Stuck in a loop of indecision. Mestia. Ride the bike or take a mashrutka?
It's hot, very hot. Seventy kilometers of violent ascent, with the ever-present danger of landslides. Elena is not her best shape, women issues.
We will take a mashrutka, giving the bikes a rest after the last stressful days in company of the kids.
We go down in the "center" of Khaishi and wait, under the doubtful gaze of the lady of the "bar". An hour passes in which we try to stop anything that has the appearance of a van, we are ignored. After two hours a gray van approached, carrying flour. A man came out and starts speaking with some local women, including the bartender. After a while we understand that the lady is trying to intercede for us, the man is directed to Latali, 9 km from Mestia, eventually he agrees to give us a ride.
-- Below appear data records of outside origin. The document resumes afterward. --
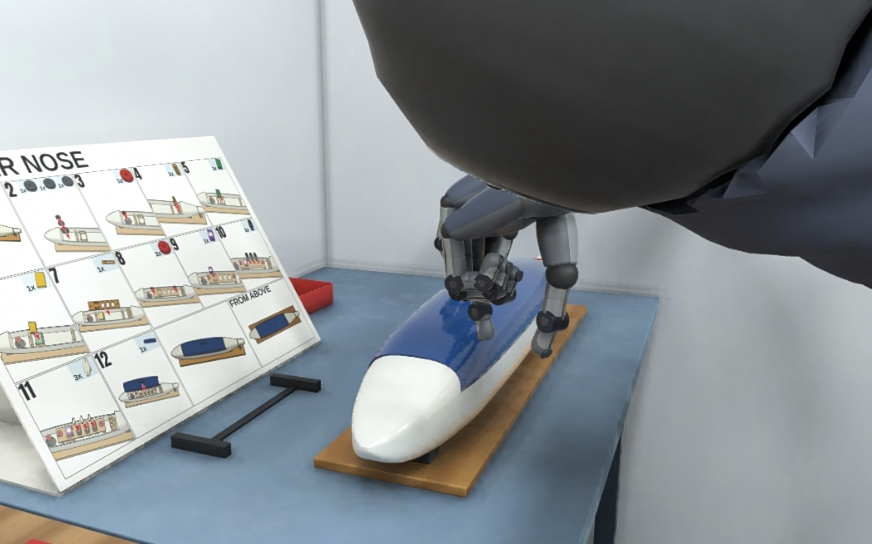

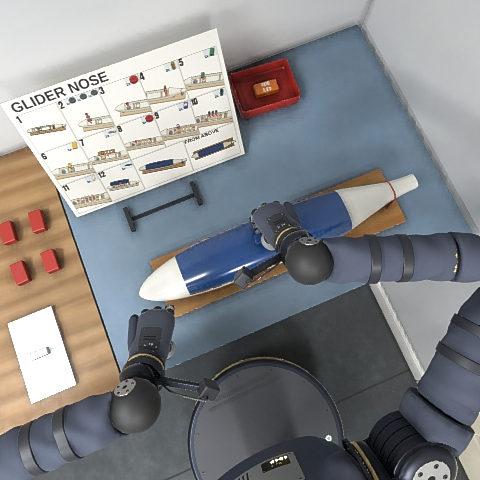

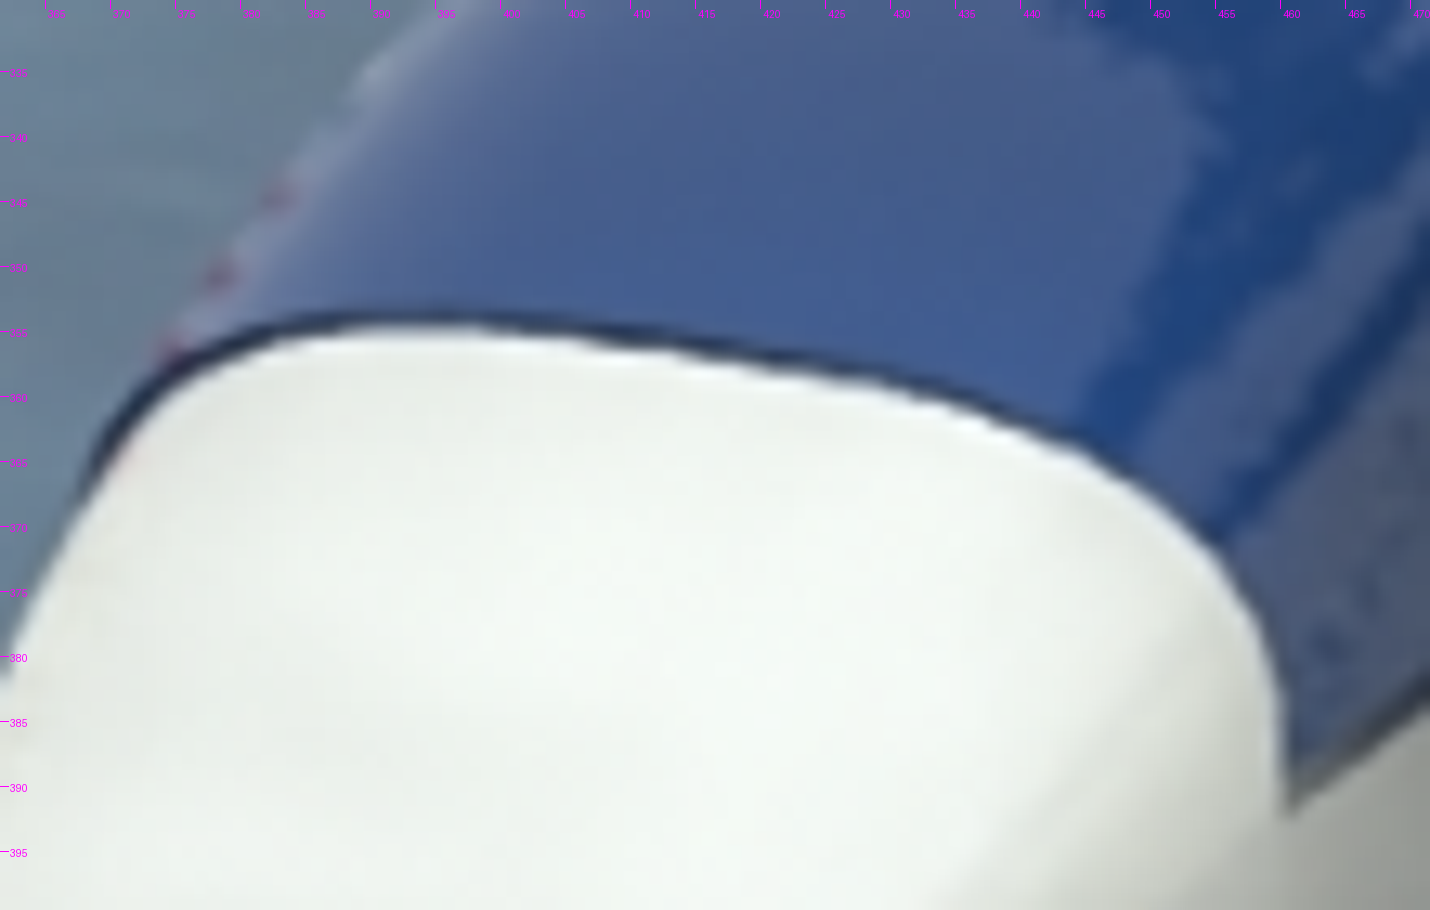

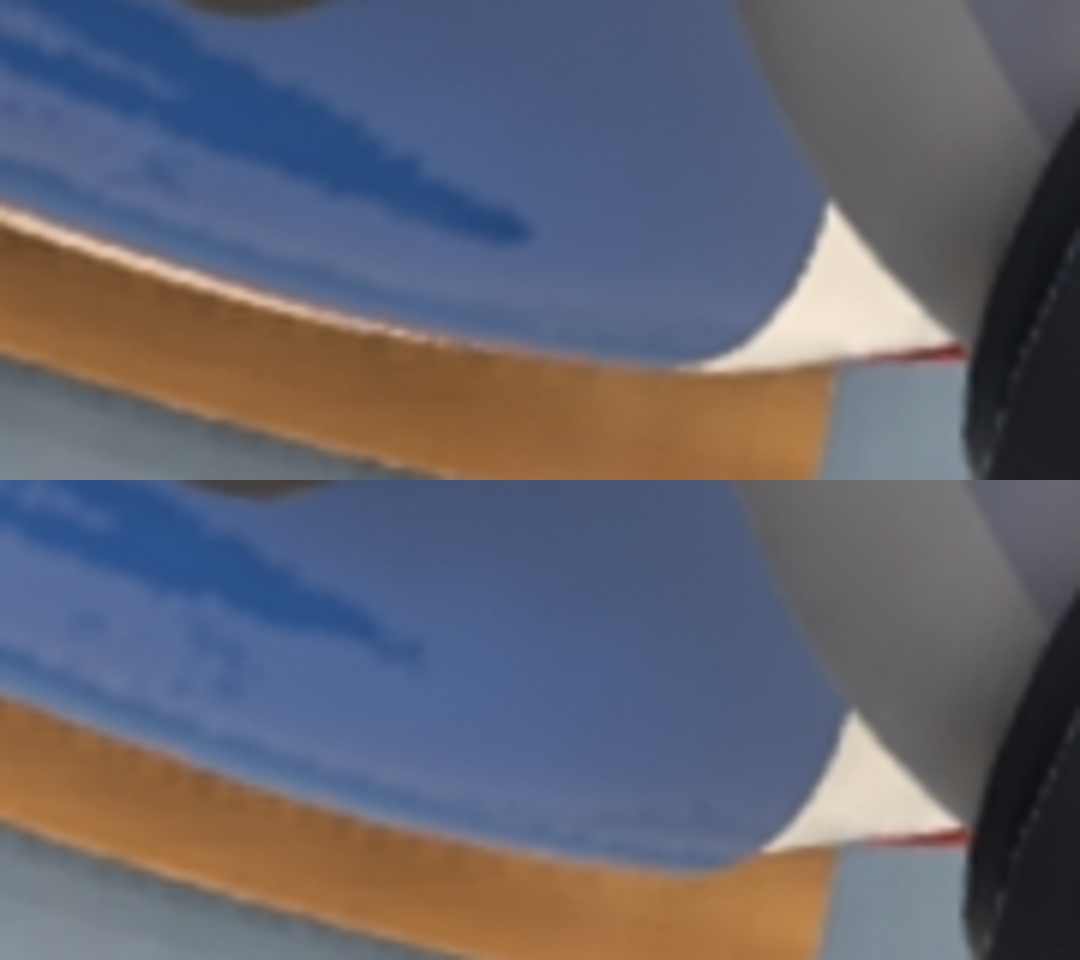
Finally we leave, 3:30pm, now we understand that this will be a long journey, the man is carrying 4 tons of flour, about four times the stated maximum load of the van. The average is 30 km/h, with a peak of 5 km/h. It seems to be on a bicycle. In addition, whenever the climb becomes steeper (almost always) the man opens the hot air valve to the maximum to make it to vent from the engine, which could seriously melt (in fact, we see several vehicles stranded along the way). We roast. Landslides are everywhere. At about 6:00pm we arrive at Latali, end of stroke. We greet our driver and offer some money, which he refuses, and we set off on foot to Mestia. Latali is a beautiful village, dotted by classic defensive towers. It exudes an ancient atmosphere. Even if not cycling, people look at us like aliens anyway.